One day following passive immunization (day 0), PCA levels were s

One day following passive immunization (day 0), PCA levels were significantly higher for groups that received RSV F anti-sera (p < 0.01) than those given a similar dose of palivizumab, as measured by the PCA assay ( Fig. 6A). In palivizumab treated animals, PCA serum titers were at or below the LOD for the assay except at the highest dose, whereas the PCA serum levels in cotton rats passively immunized with anti-RSV F serum were 183 μg/ml and 53 μg/ml at the 5.6 and 1.4 mg/kg dose levels, respectively. All groups were challenged 24 hours after passive immunization (day 0) with 105 pfu RSV-A Long virus. Lung tissues were collected Romidepsin datasheet on day 4 post challenge to determine viral titer by plaque assay on

homogenized tissue. The highest doses of anti-RSV F immune sera (5.6 mg/kg) and palivizumab (5.0 mg/kg) conferred apparently complete protection (Fig. 6B), reducing virus replication in the lungs >100-fold relative to the placebo.

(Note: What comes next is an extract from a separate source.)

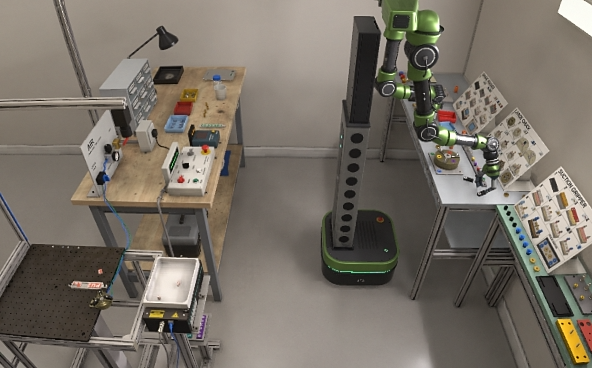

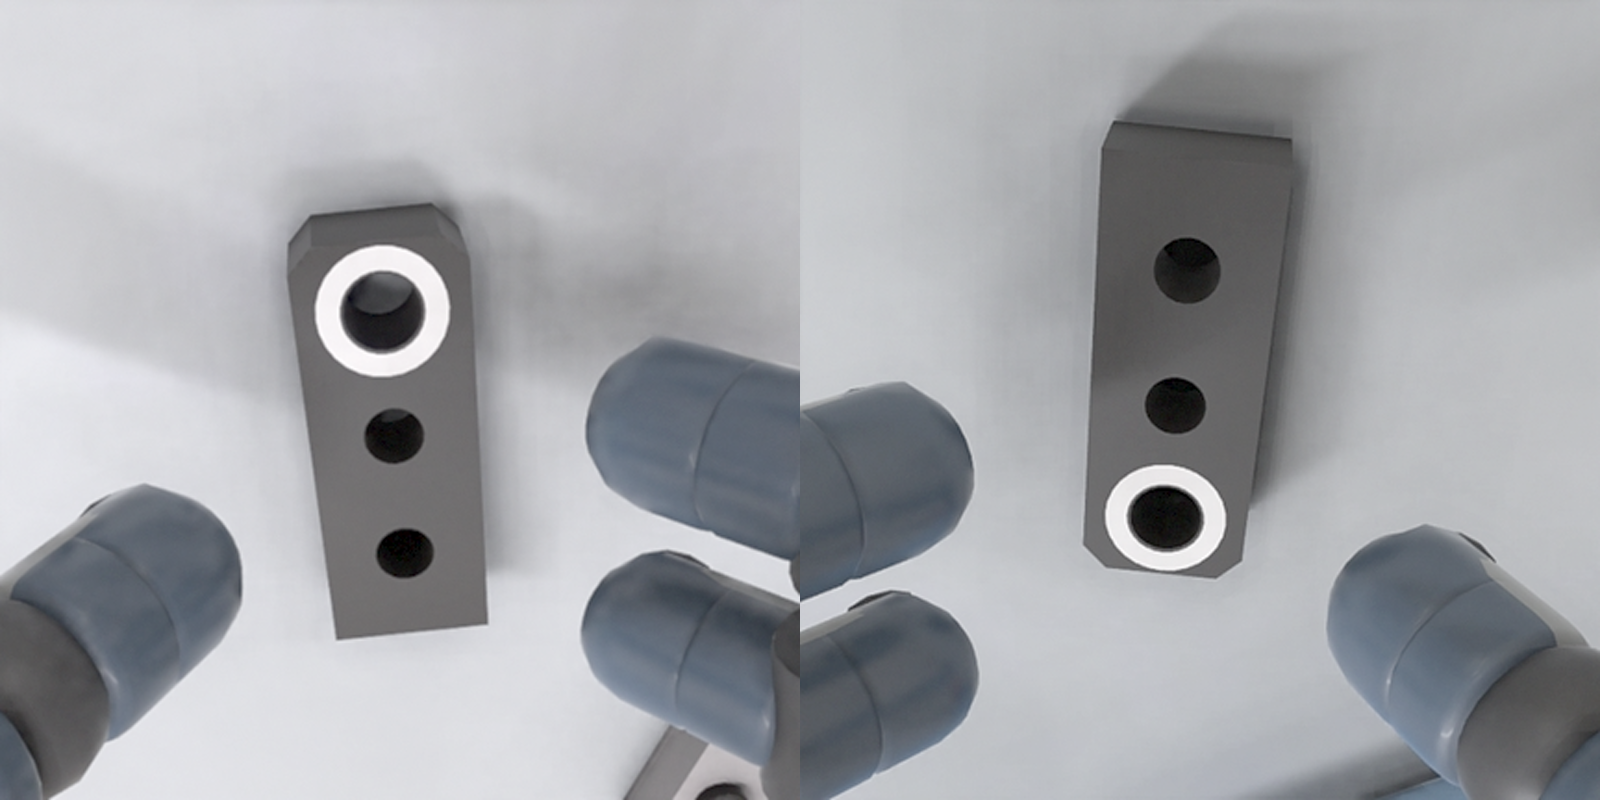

Virus replication was also significantly reduced in animals given 1.6 and 0.6 mg/kg anti-RSV F immune sera compared to the group that received pre-immune sera (p < 0.01) ( Fig. 6B). Palivizumab at 1.3 and 0.6 mg/kg induced a slight reduction in lung virus titers, but were not statistically significant when compared to the group that received pre-immune sera ( Fig. 6B). Beeler et al. [35] have identified multiple neutralizing

epitopes on RSV F protein using competitive binding assays with a FG-4592 supplier panel of RSV F monoclonal antibodies and monoclonal antibody resistant mutant (MARMs) and subsequently, antigenic sites I, II, IV, V and IV were mapped on RSV F [36]. A competitive ELISA was performed using monoclonal antibodies 1107, 1112, 1153, 1243 to identify neutralizing antibodies induced by the RSV F vaccine. Antibodies 1107, 1153 and 1243 map to antigenic sites II and I while the 1112 is more broadly reactive to sites IV, V, and VI (Table 1). Polyclonal cotton rat sera raised against Rolziracetam RSV F nanoparticle vaccine

was competitive against these RSV F monoclonal antibodies (Table 1). Antibodies competitive for antigenic site II monoclonal antibodies 1107 and 1153 were induced by the vaccine without and with adjuvant, respectively while no or minimal site II competitive antibodies were detected in sera from FI-RSV immunized and RSV infected animals (Table 1). The RSV F vaccine also induced polyclonal responses competitive with neutralizing antibodies 1112 and 1243 that recognize RSV F antigenic sites I, IV, V and VI (Table 1). RSV-related lower respiratory tract disease is the most common cause of hospitalization in infants, a common basis for infant and pediatric medical visits and a significant pathogen in the elderly and high-risk adults. Severe RSV infections in young children are clearly associated with ongoing and repeat episodes of wheezing [24], [37] and [38].